De repente, su soñadora sonrisa se esfumó. Se llevó la mano a la cabeza con una mueca de dolor. Aquel maldito tratamiento le daba unas horribles migrañas. Ese cretino de Xavier y todos esos imbéciles psicólogos… ¡¡Argh!! ¡Todos iguales con su religión de charlatanes!

Sintió que la cólera se apoderaba de él. La furia se abrió paso a través de su cerebro, desconectando poco a poco todo pensamiento racional para reducirse a la condición de negra nube de tinta que se desparramaba en el océano de su pensamiento, cual ávida morena que surgiera de un orificio para devorar su lucidez. Le dieron ganas de descargar un puñetazo contra la pared, o de hacerle daño a alguien. Hizo rechinar los dientes y girar la cabeza en todas direcciones, gimiendo como un gato escaldado, hasta que por fin se calmó. A veces le costaba horrores calmarse, pero lo conseguía a fuerza de disciplina. Durante sus estancias en distintos hospitales psiquiátricos había pasado meses leyendo los libros de esos imbéciles de psiquiatras, había aprendido sus pequeños trucos de prestidigitación mental, sus pamplinas de ilusionistas y había ensayado y ensayado en el fondo de su celda como solo un obsesivo es capaz de hacer. Conocía su debilidad principal: no existía un solo psiquiatra en el mundo que no tuviera un elevado concepto de sí mismo. Había habido, no obstante, uno que había adivinado su tejemaneje y le había retirado los libros, uno entre las decenas que había conocido.

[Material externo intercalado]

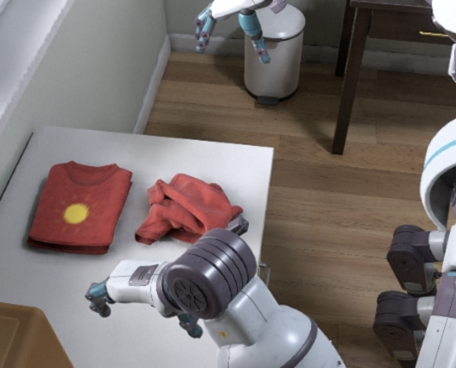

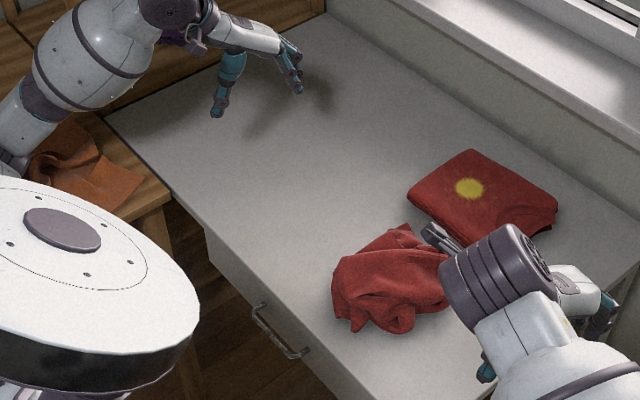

De golpe, un estridente sonido le taladró los oídos. Se irguió en el asiento. La ensordecedora sirena que sonaba en el pasillo mandaba unas desgarradoras flechas sonoras que le herían los tímpanos, acentuando su migraña.

Apenas le dio tiempo a preguntarse qué ocurría cuando se apagó la luz. Se encontró sentado en una oscuridad aplacada por la pálida claridad de la ventana y por una luz anaranjada que entraba de manera intermitente por la ventanilla de la puerta. ¡La alarma de incendios!

El pulso se le disparó hasta ciento sesenta pulsaciones por minuto. ¡Un incendio en el Instituto! Aquella era quizá la ocasión esperada…

De repente, la puerta de su celda se abrió y Lisa Ferney entró a toda prisa, con la silueta recortada por la violenta luz naranja giratoria.

Llevaba un cortaviento con forro polar, una bata y un pantalón blancos y un par de botas en la mano, que le lanzó.

—Vístete. ¡Rápido!

También depositó en la mesa una máscara de protección antihumo con filtro facial y gafas de plexiglás.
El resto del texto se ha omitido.